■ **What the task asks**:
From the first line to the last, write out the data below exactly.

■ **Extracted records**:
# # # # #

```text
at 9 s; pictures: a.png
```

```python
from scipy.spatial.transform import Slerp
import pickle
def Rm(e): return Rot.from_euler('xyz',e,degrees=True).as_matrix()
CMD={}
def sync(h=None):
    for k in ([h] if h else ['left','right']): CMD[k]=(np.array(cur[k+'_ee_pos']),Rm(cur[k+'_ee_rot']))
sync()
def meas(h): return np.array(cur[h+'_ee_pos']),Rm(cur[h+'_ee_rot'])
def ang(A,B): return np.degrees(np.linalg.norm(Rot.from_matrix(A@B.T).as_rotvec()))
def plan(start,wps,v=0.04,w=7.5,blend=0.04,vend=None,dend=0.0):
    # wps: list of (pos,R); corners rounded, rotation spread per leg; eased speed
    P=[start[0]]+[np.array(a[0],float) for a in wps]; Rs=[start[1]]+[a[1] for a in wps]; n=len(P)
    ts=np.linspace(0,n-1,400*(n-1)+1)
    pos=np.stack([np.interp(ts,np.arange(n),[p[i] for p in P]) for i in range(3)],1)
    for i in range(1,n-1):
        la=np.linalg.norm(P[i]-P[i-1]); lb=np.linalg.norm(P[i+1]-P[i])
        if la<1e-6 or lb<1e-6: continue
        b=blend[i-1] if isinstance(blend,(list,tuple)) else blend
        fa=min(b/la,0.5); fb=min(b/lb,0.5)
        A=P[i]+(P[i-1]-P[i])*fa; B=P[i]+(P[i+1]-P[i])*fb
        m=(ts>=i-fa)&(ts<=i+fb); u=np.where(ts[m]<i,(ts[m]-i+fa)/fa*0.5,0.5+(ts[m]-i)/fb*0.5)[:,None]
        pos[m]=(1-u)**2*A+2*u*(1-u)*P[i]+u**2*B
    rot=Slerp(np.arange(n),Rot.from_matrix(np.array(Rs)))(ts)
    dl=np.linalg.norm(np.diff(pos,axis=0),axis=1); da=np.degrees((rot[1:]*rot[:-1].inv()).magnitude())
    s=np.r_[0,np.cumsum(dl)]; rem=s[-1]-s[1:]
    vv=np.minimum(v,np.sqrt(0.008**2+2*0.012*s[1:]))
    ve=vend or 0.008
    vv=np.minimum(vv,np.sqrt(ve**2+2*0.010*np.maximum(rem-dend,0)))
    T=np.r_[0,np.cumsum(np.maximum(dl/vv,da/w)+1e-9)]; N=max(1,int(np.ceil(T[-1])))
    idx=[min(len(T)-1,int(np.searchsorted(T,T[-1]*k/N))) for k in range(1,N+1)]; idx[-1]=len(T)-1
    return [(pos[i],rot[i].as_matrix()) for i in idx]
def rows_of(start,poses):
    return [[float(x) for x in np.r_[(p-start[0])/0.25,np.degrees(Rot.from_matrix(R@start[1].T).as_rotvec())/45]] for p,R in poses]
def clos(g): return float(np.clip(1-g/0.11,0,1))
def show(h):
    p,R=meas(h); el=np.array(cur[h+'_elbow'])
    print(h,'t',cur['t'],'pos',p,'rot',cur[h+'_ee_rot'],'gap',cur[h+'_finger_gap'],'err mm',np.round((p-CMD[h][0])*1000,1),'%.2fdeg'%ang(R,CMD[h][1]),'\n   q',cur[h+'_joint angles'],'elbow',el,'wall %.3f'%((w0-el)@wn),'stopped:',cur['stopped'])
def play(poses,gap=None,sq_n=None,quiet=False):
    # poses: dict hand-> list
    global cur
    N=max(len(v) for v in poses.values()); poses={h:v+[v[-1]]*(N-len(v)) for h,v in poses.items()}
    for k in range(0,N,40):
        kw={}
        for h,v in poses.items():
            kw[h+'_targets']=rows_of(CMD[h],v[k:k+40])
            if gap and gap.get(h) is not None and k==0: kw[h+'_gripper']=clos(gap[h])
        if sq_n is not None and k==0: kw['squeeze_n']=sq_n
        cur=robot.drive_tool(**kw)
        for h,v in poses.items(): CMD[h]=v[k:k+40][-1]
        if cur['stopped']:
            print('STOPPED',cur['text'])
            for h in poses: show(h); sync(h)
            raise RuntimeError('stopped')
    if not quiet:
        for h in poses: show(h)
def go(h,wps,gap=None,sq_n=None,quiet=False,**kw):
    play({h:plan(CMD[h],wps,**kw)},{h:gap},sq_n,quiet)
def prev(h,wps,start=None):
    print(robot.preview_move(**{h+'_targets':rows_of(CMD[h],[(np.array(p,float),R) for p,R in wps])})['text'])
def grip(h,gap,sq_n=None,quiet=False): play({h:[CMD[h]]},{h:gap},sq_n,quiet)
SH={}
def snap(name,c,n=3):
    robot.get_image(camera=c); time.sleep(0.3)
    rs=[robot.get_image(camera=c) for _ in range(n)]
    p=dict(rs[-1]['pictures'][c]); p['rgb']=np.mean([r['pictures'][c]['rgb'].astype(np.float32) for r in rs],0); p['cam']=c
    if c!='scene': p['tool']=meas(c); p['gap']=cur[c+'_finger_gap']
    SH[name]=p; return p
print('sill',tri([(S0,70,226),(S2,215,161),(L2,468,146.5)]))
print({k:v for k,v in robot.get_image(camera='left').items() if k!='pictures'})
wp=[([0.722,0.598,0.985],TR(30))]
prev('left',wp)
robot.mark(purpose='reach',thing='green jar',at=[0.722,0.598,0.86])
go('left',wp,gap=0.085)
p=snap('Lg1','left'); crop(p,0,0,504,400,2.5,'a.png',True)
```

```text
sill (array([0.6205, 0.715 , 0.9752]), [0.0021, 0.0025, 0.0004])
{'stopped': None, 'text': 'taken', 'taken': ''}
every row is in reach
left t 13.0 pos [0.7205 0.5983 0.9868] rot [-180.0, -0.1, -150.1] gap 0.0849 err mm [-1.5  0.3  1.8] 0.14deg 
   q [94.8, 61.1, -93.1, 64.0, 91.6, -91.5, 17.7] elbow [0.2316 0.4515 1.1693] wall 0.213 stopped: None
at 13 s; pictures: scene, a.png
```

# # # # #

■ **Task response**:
```text
at 9 s; pictures: a.png
```

```python
from scipy.spatial.transform import Slerp
import pickle
def Rm(e): return Rot.from_euler('xyz',e,degrees=True).as_matrix()
CMD={}
def sync(h=None):
    for k in ([h] if h else ['left','right']): CMD[k]=(np.array(cur[k+'_ee_pos']),Rm(cur[k+'_ee_rot']))
sync()
def meas(h): return np.array(cur[h+'_ee_pos']),Rm(cur[h+'_ee_rot'])
def ang(A,B): return np.degrees(np.linalg.norm(Rot.from_matrix(A@B.T).as_rotvec()))
def plan(start,wps,v=0.04,w=7.5,blend=0.04,vend=None,dend=0.0):
    # wps: list of (pos,R); corners rounded, rotation spread per leg; eased speed
    P=[start[0]]+[np.array(a[0],float) for a in wps]; Rs=[start[1]]+[a[1] for a in wps]; n=len(P)
    ts=np.linspace(0,n-1,400*(n-1)+1)
    pos=np.stack([np.interp(ts,np.arange(n),[p[i] for p in P]) for i in range(3)],1)
    for i in range(1,n-1):
        la=np.linalg.norm(P[i]-P[i-1]); lb=np.linalg.norm(P[i+1]-P[i])
        if la<1e-6 or lb<1e-6: continue
        b=blend[i-1] if isinstance(blend,(list,tuple)) else blend
        fa=min(b/la,0.5); fb=min(b/lb,0.5)
        A=P[i]+(P[i-1]-P[i])*fa; B=P[i]+(P[i+1]-P[i])*fb
        m=(ts>=i-fa)&(ts<=i+fb); u=np.where(ts[m]<i,(ts[m]-i+fa)/fa*0.5,0.5+(ts[m]-i)/fb*0.5)[:,None]
        pos[m]=(1-u)**2*A+2*u*(1-u)*P[i]+u**2*B
    rot=Slerp(np.arange(n),Rot.from_matrix(np.array(Rs)))(ts)
    dl=np.linalg.norm(np.diff(pos,axis=0),axis=1); da=np.degrees((rot[1:]*rot[:-1].inv()).magnitude())
    s=np.r_[0,np.cumsum(dl)]; rem=s[-1]-s[1:]
    vv=np.minimum(v,np.sqrt(0.008**2+2*0.012*s[1:]))
    ve=vend or 0.008
    vv=np.minimum(vv,np.sqrt(ve**2+2*0.010*np.maximum(rem-dend,0)))
    T=np.r_[0,np.cumsum(np.maximum(dl/vv,da/w)+1e-9)]; N=max(1,int(np.ceil(T[-1])))
    idx=[min(len(T)-1,int(np.searchsorted(T,T[-1]*k/N))) for k in range(1,N+1)]; idx[-1]=len(T)-1
    return [(pos[i],rot[i].as_matrix()) for i in idx]
def rows_of(start,poses):
    return [[float(x) for x in np.r_[(p-start[0])/0.25,np.degrees(Rot.from_matrix(R@start[1].T).as_rotvec())/45]] for p,R in poses]
def clos(g): return float(np.clip(1-g/0.11,0,1))
def show(h):
    p,R=meas(h); el=np.array(cur[h+'_elbow'])
    print(h,'t',cur['t'],'pos',p,'rot',cur[h+'_ee_rot'],'gap',cur[h+'_finger_gap'],'err mm',np.round((p-CMD[h][0])*1000,1),'%.2fdeg'%ang(R,CMD[h][1]),'\n   q',cur[h+'_joint angles'],'elbow',el,'wall %.3f'%((w0-el)@wn),'stopped:',cur['stopped'])
def play(poses,gap=None,sq_n=None,quiet=False):
    # poses: dict hand-> list
    global cur
    N=max(len(v) for v in poses.values()); poses={h:v+[v[-1]]*(N-len(v)) for h,v in poses.items()}
    for k in range(0,N,40):
        kw={}
        for h,v in poses.items():
            kw[h+'_targets']=rows_of(CMD[h],v[k:k+40])
            if gap and gap.get(h) is not None and k==0: kw[h+'_gripper']=clos(gap[h])
        if sq_n is not None and k==0: kw['squeeze_n']=sq_n
        cur=robot.drive_tool(**kw)
        for h,v in poses.items(): CMD[h]=v[k:k+40][-1]
        if cur['stopped']:
            print('STOPPED',cur['text'])
            for h in poses: show(h); sync(h)
            raise RuntimeError('stopped')
    if not quiet:
        for h in poses: show(h)
def go(h,wps,gap=None,sq_n=None,quiet=False,**kw):
    play({h:plan(CMD[h],wps,**kw)},{h:gap},sq_n,quiet)
def prev(h,wps,start=None):
    print(robot.preview_move(**{h+'_targets':rows_of(CMD[h],[(np.array(p,float),R) for p,R in wps])})['text'])
def grip(h,gap,sq_n=None,quiet=False): play({h:[CMD[h]]},{h:gap},sq_n,quiet)
SH={}
def snap(name,c,n=3):
    robot.get_image(camera=c); time.sleep(0.3)
    rs=[robot.get_image(camera=c) for _ in range(n)]
    p=dict(rs[-1]['pictures'][c]); p['rgb']=np.mean([r['pictures'][c]['rgb'].astype(np.float32) for r in rs],0); p['cam']=c
    if c!='scene': p['tool']=meas(c); p['gap']=cur[c+'_finger_gap']
    SH[name]=p; return p
print('sill',tri([(S0,70,226),(S2,215,161),(L2,468,146.5)]))
print({k:v for k,v in robot.get_image(camera='left').items() if k!='pictures'})
wp=[([0.722,0.598,0.985],TR(30))]
prev('left',wp)
robot.mark(purpose='reach',thing='green jar',at=[0.722,0.598,0.86])
go('left',wp,gap=0.085)
p=snap('Lg1','left'); crop(p,0,0,504,400,2.5,'a.png',True)
```

```text
sill (array([0.6205, 0.715 , 0.9752]), [0.0021, 0.0025, 0.0004])
{'stopped': None, 'text': 'taken', 'taken': ''}
every row is in reach
left t 13.0 pos [0.7205 0.5983 0.9868] rot [-180.0, -0.1, -150.1] gap 0.0849 err mm [-1.5  0.3  1.8] 0.14deg 
   q [94.8, 61.1, -93.1, 64.0, 91.6, -91.5, 17.7] elbow [0.2316 0.4515 1.1693] wall 0.213 stopped: None
at 13 s; pictures: scene, a.png
```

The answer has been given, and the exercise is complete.